Marcos Tatagiba et al. described the surgical anatomy of the midline suboccipital subtonsillar approach to the hypoglossal canal. This approach includes a midline suboccipital craniotomy, dorsal opening of the foramen magnum and elevation of ipsilateral cerebellar tonsil to expose the hypoglossal nerve and its canal. The midline subtonsillar approach permits a straight primary intradural view to the hypoglossal canal. There is no necessity of condylar resections 1) 2).
It offers excellent access with a panoramic view of the cerebellomedullary cistern and its structures and therefore can be useful for a number of different pathologies in the lower petroclival region 3).
A study was performed on three alcohol (ETOH)-fixed specimens (6 sides), and the technique of the approach was highlighted. The tonsillar retraction needed to view the important structures was measured. Additionally, the records of 31 patients who underwent the STA procedure were evaluated and provide three clinical cases as examples.
Tonsillar retraction of 0.3cm (SD±0.1cm) exposed the PICA with its telo-velo-tonsillar and cortical branches. Retraction of 0.4cm (SD±0.2cm) exposed the spinal root of CN XI. Retraction of 0.9cm (SD±0.01cm) exposed the hypoglossal canal. Retraction of 1.3cm (SD±0.2cm) exposed the root exit zone of the glossopharyngeal nerve. Retraction of 1.6cm (SD±0.3cm) exposed the jugular foramen (JF), and retraction of 2.4cm (SD±0.2cm) exposed the inner auditory canal (IAC). In all of the selected cases, the pathology could be reached and exposed using the STA.

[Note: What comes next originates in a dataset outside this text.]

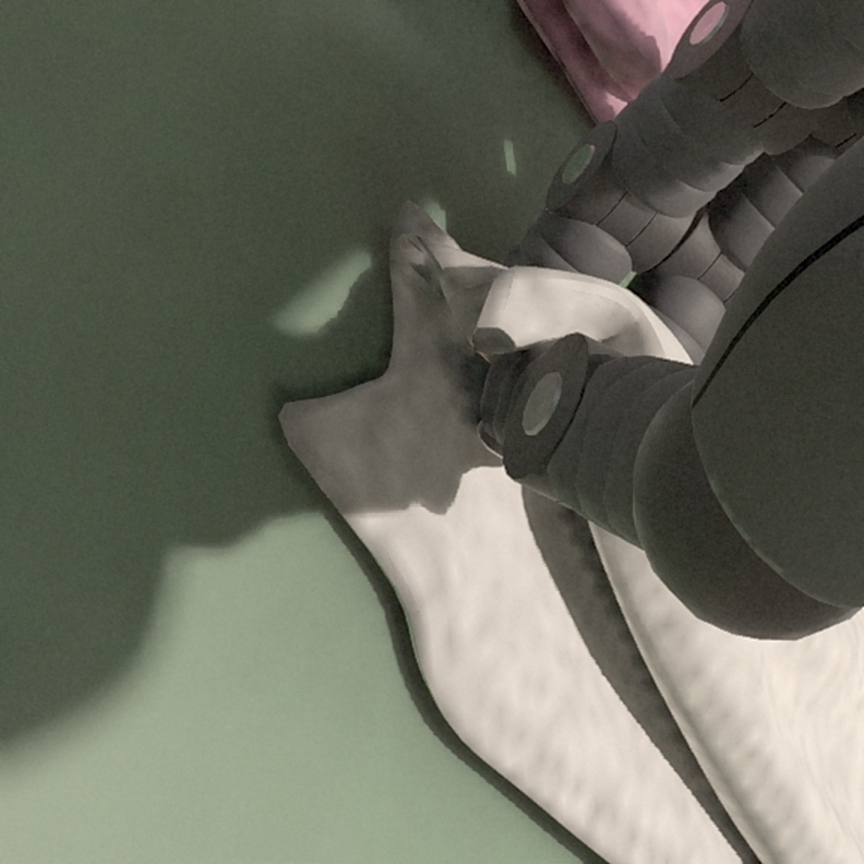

They recommend STA as a straightforward, easy-to-learn and therefore time-saving and safe procedure compared with other standard approaches to the cerebellomedullary cistern and its pathologies 4).
There was no significant postoperative complication in the remainder of the patientes, and their conditions improved after surgery 7).
Two patients with exophytic or focal lesions in the inferior half of the medulla, who underwent surgery by suboccipital midline subtonsillar approach. This approach was not specifically described to reach MO before, and they found that the lesions produced a mild elevation of the tonsils providing a wide surgical view from the medulla to the foramen of Luchska laterally, and up to the middle cerebellar peduncle, offering a wide and safe access 8).
A 36-year-old woman presented with increased intracranial pressure and cerebellar signs without hypoglossal nerve palsy. Magnetic resonance imaging showed a predominantly cystic mass with a fluid-fluid level in the foramen magnum region extending into the hypoglossal canal. The intracranial tumor was largely removed via a midline suboccipital subtonsillar approach, leaving only a tiny residue in the hypoglossal canal. Histology confirmed a schwannoma with relative hypervascularity. Twenty months later, the tumor recurred and presented as a multicystic dumbbell-shaped lesion, extending intra- and extracranially through the enlarged hypoglossal canal. A complete resection of the intracranial and intracanalicular parts of the tumor was achieved with a small extracranial remnant treated by radiosurgery. Histology revealed a focal increased K(i)67 proliferative index. In this report, we discuss the possible reasons for the absence of hypoglossal nerve palsy and the potential mechanism of the formation of the fluid-fluid level, and we consider the treatment of this lesion 9).